Everyone loves lilies. With large, showy blooms, lilies add striking elegance to the yard and garden from early to midsummer.
Growing from bulbs, lilies are perennial flowers that will return year after year and require minimal care, provided you plant them in the right place.
Azucena main features
The lilies, one of the most beloved bulbs for the garden in the summer season, burst with kaboom flowers in an interlude when most of the flowers are waiting to hatch. Offering “swoony” scents, strong stems and substantial petals, lilies are also workhorses as cut flowerst.
- Lilies are tall perennials ranging in height from 60-180 cm.
- They form underground bulbs which are their organs of perennation (survive from one germination season to another, especially in unfavorable conditions, such as drought or winter.).
- In some North American species, the base of the bulb develops into rhizomes (underground stem), on which numerous small bulbs are found. Some species develop stolons (long, thin trailing stems).

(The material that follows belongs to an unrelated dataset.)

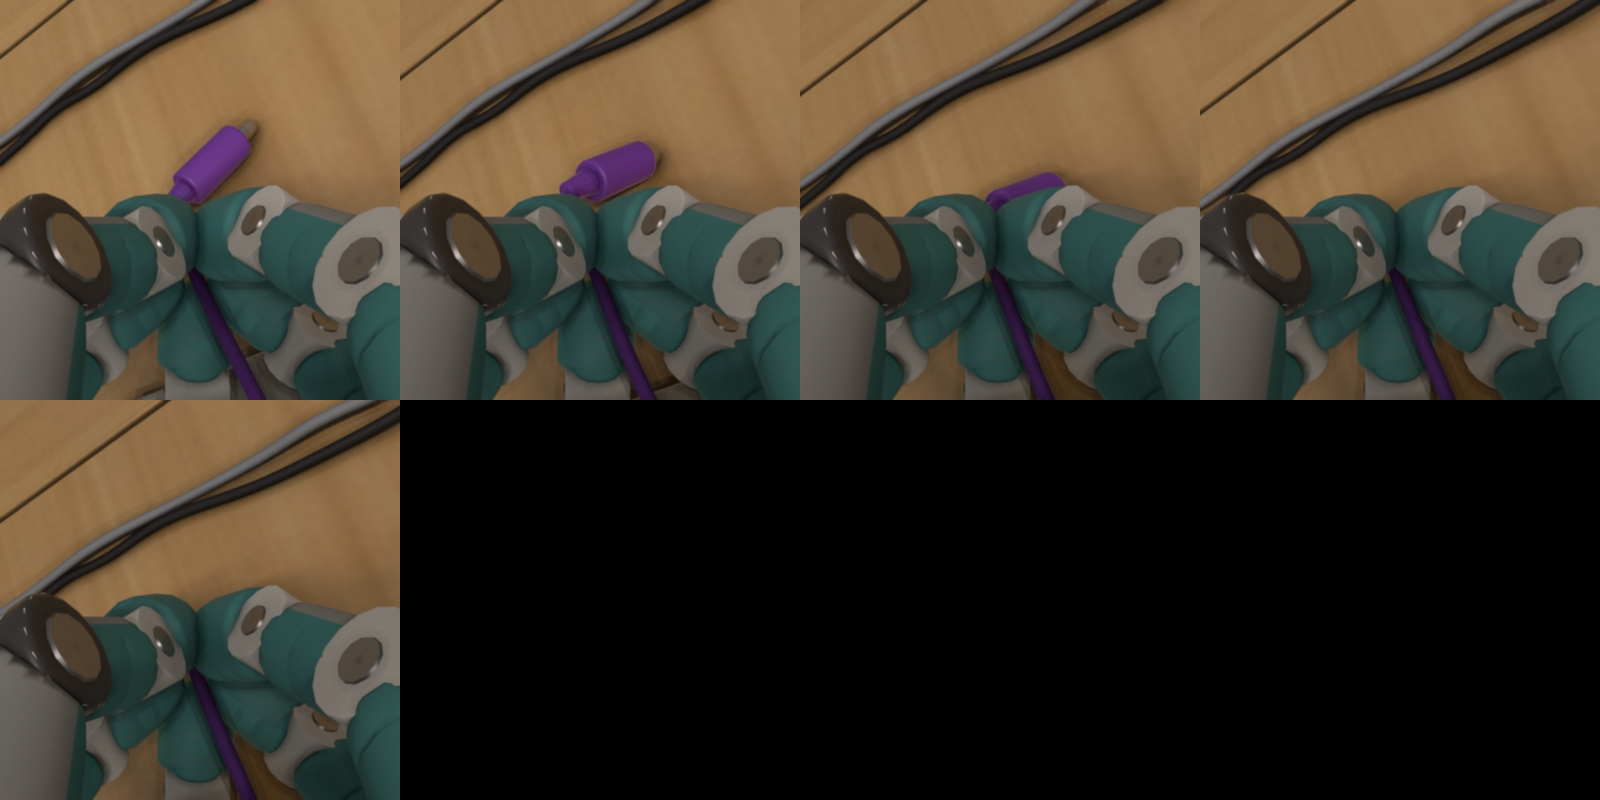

- Most bulbs are buried deep in the ground, but a few species form bulbs near the soil surface.
- Many species form stem roots. With these, the bulb grows naturally at some depth in the soil, and each year the new stem puts out adventitious roots above the bulb as it emerges from the soil.

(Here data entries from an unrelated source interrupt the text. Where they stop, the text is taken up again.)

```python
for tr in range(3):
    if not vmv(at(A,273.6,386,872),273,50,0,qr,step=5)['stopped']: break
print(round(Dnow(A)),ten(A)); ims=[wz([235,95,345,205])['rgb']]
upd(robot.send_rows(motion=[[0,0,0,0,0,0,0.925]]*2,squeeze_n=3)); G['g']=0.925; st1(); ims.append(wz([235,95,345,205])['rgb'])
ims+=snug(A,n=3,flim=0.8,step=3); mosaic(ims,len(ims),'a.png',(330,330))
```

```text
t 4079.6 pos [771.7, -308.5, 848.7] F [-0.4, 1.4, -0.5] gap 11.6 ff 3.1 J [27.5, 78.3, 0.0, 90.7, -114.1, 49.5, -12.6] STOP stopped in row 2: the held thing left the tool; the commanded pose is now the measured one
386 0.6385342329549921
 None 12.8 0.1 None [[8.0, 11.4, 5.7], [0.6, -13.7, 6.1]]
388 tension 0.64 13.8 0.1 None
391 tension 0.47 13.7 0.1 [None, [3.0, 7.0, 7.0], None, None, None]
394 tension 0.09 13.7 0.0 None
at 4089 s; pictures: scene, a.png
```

- The flowers are large, often fragrant, and come in a wide range of colors including whites, yellows, oranges, pinks, reds, and purples. Markings include spots and brush strokes.
- The plants are late spring- or summer- flowering. Flowers are borne in racemes or umbels at the tip of the stem, with six tepals spreading or reflexed, to give flowers varying from funnel shape to a “Turk’s cap”.
- The tepals are free from each other, and bear a nectary at the base of each flower. The ovary is “superior”, borne above the point of attachment of the anthers (upper part of the flower stamen that contains the pollen). The fruit is a three-celled capsule.
- The seeds ripen in late summer. They exhibit varying and sometimes complex germination patterns, many adapted to cool temperate climates.